How can you tell if your mathematical model is good enough? In a new study, researchers from Uppsala University implemented a Turing test in the form of an online game (with over 1700 players) to assess how good their models were at reproducing collective motion of real fish schools. The results are published in Biology Letters.
Mathematical models allow us to understand how patterns and processes in the real world are generated and how complex behaviour, such as the collective movement of animal groups, can be produced from simple individual level rules. Fitting models based on the large scale properties of the data is one way to choose between different models, but can we be satisfied with our model when this has been achieved?

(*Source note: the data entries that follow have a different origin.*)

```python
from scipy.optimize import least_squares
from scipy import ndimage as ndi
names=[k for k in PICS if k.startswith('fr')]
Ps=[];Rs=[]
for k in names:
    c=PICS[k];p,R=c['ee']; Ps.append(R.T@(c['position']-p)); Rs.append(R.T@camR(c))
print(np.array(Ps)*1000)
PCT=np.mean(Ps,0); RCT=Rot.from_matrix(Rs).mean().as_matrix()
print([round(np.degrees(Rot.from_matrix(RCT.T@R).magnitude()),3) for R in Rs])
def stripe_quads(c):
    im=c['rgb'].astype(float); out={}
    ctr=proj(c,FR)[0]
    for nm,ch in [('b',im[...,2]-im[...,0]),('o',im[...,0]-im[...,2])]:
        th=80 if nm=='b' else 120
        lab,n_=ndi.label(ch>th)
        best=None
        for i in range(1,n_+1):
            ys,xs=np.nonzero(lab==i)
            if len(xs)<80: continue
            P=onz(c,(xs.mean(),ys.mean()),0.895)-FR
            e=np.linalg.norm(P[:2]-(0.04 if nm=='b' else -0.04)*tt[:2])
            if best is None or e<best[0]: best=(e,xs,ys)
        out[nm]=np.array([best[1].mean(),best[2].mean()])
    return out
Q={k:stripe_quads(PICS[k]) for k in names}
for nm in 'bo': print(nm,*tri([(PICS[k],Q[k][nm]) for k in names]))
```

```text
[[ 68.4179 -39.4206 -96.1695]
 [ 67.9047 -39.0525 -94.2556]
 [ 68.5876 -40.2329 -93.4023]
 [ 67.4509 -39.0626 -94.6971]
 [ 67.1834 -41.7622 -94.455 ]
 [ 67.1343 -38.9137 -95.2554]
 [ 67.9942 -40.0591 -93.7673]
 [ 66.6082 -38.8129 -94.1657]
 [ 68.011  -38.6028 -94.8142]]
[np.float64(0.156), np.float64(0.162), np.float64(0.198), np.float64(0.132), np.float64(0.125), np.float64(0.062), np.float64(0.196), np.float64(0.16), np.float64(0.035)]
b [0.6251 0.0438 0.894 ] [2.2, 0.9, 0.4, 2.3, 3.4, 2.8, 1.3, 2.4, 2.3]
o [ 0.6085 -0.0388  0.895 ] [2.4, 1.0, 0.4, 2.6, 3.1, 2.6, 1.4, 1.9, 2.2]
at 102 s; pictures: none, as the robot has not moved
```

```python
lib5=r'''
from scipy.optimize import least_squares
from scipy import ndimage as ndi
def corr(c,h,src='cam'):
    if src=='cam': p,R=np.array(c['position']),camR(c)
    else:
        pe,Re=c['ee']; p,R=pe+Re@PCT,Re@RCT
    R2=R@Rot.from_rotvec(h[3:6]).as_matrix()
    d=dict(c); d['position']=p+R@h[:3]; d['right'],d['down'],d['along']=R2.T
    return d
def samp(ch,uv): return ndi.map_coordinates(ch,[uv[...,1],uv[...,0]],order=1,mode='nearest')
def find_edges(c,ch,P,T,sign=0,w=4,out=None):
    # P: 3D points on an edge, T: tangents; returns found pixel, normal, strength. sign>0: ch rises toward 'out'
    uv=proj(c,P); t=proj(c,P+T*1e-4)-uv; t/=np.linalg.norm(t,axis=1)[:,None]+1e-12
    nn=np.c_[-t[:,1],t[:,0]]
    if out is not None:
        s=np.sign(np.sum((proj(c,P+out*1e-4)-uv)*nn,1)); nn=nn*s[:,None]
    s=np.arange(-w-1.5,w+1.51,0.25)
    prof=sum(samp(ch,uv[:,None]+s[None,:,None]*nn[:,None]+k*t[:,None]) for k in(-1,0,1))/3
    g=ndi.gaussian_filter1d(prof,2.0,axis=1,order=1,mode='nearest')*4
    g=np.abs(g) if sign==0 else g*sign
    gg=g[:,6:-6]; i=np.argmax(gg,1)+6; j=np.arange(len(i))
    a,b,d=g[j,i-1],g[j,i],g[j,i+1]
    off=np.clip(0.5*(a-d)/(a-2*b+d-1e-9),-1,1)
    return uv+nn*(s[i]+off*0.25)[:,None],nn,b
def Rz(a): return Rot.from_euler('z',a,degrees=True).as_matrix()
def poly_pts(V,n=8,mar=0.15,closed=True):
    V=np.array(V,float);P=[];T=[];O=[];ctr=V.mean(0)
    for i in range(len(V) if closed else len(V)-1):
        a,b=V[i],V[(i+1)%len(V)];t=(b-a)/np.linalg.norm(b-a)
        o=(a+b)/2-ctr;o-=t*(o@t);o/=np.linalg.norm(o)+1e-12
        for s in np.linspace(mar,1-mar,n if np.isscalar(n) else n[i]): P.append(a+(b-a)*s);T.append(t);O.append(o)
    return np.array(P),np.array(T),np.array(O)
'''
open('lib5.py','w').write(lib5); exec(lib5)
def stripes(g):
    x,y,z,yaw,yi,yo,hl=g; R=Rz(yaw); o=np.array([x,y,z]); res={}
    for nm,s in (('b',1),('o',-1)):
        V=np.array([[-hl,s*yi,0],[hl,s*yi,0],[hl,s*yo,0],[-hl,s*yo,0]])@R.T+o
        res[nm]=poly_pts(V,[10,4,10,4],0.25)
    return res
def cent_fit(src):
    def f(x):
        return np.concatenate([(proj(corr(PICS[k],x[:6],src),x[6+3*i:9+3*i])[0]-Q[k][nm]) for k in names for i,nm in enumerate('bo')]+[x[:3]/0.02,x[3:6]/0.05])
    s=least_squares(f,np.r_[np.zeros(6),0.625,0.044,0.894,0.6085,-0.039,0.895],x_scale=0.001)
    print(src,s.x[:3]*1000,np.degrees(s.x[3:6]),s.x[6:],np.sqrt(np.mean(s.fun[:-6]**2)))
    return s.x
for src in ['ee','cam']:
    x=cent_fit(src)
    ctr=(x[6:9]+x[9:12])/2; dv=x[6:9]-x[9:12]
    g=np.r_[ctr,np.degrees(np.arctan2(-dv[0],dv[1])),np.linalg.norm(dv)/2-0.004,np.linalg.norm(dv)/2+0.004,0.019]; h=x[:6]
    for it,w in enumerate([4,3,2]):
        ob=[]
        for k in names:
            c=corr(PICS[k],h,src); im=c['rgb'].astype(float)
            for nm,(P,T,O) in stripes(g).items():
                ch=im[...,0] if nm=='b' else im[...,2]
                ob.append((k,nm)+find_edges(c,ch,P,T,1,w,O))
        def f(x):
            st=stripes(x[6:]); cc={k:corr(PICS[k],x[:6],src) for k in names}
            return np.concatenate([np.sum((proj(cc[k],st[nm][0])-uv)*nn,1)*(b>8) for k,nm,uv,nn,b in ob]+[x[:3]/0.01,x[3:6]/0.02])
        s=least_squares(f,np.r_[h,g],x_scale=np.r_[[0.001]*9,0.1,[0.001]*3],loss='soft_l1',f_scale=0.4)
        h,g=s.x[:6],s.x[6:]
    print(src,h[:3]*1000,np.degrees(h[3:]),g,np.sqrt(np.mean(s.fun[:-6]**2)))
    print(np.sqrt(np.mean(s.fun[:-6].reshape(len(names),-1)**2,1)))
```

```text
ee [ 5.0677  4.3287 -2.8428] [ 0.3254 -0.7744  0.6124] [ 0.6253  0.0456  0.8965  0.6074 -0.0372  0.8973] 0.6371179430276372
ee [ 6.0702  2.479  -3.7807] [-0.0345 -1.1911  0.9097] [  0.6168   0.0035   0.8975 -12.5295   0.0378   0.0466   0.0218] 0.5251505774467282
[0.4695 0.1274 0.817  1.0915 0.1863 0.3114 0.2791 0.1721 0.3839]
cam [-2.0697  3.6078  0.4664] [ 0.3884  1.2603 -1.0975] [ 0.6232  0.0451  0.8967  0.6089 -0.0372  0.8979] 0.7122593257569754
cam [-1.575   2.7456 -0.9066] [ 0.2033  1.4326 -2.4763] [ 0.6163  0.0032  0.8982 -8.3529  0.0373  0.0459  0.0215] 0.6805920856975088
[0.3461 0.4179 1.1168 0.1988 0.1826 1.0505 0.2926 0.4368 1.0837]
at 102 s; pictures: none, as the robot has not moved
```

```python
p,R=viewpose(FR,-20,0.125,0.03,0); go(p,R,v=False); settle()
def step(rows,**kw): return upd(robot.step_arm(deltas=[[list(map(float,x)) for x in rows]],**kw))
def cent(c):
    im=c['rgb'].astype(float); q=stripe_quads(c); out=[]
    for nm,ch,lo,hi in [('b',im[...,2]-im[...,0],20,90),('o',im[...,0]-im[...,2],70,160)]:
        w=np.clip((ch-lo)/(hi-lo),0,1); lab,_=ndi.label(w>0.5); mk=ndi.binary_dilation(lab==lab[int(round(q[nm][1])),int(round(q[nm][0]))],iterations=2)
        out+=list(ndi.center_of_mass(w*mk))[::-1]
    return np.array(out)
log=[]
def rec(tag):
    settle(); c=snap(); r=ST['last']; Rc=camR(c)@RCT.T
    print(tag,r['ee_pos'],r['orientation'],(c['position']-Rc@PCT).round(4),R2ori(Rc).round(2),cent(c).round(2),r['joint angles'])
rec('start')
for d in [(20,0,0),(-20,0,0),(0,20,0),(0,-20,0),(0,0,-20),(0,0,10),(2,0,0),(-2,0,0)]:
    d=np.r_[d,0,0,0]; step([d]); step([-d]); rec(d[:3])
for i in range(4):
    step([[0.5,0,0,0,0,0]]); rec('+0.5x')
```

How can we apply other methods to see how good our model fit is?
James Herbert-Read, researcher at the Department of Mathematics at Uppsala University, and his colleagues highlight and propose a solution to this problem by implementing a Turing test to assess how good their models were at reproducing collective motion.
They designed an online game where members of the public (over 1700 players online) and a small group of experts were asked to differentiate between the collective movements of real fish schools and those simulated by a model.
‘By putting the game online, and though crowd sourcing this problem, the public have not only become engaged in science, they have also helped our research,’ says James Herbert-Read.
Even though the statistical properties of the model matched those of the real data, both experts and members of the public could differentiate between simulated and real fish. The researchers asked the online players that answered all six questions correctly to give feedback on how they differentiated between the real schools and the simulated ones.
‘These players commonly suggested that the spatial organization of the groups and smoothness of the trajectories appeared different between the simulated and real schools. These are aspects of the model we can try to improve in the future’, says James Herbert-Read.
‘Our results highlight that we can use ourselves as Mechanical Turks through ‘citizen science’ to improve and refine model fitting’.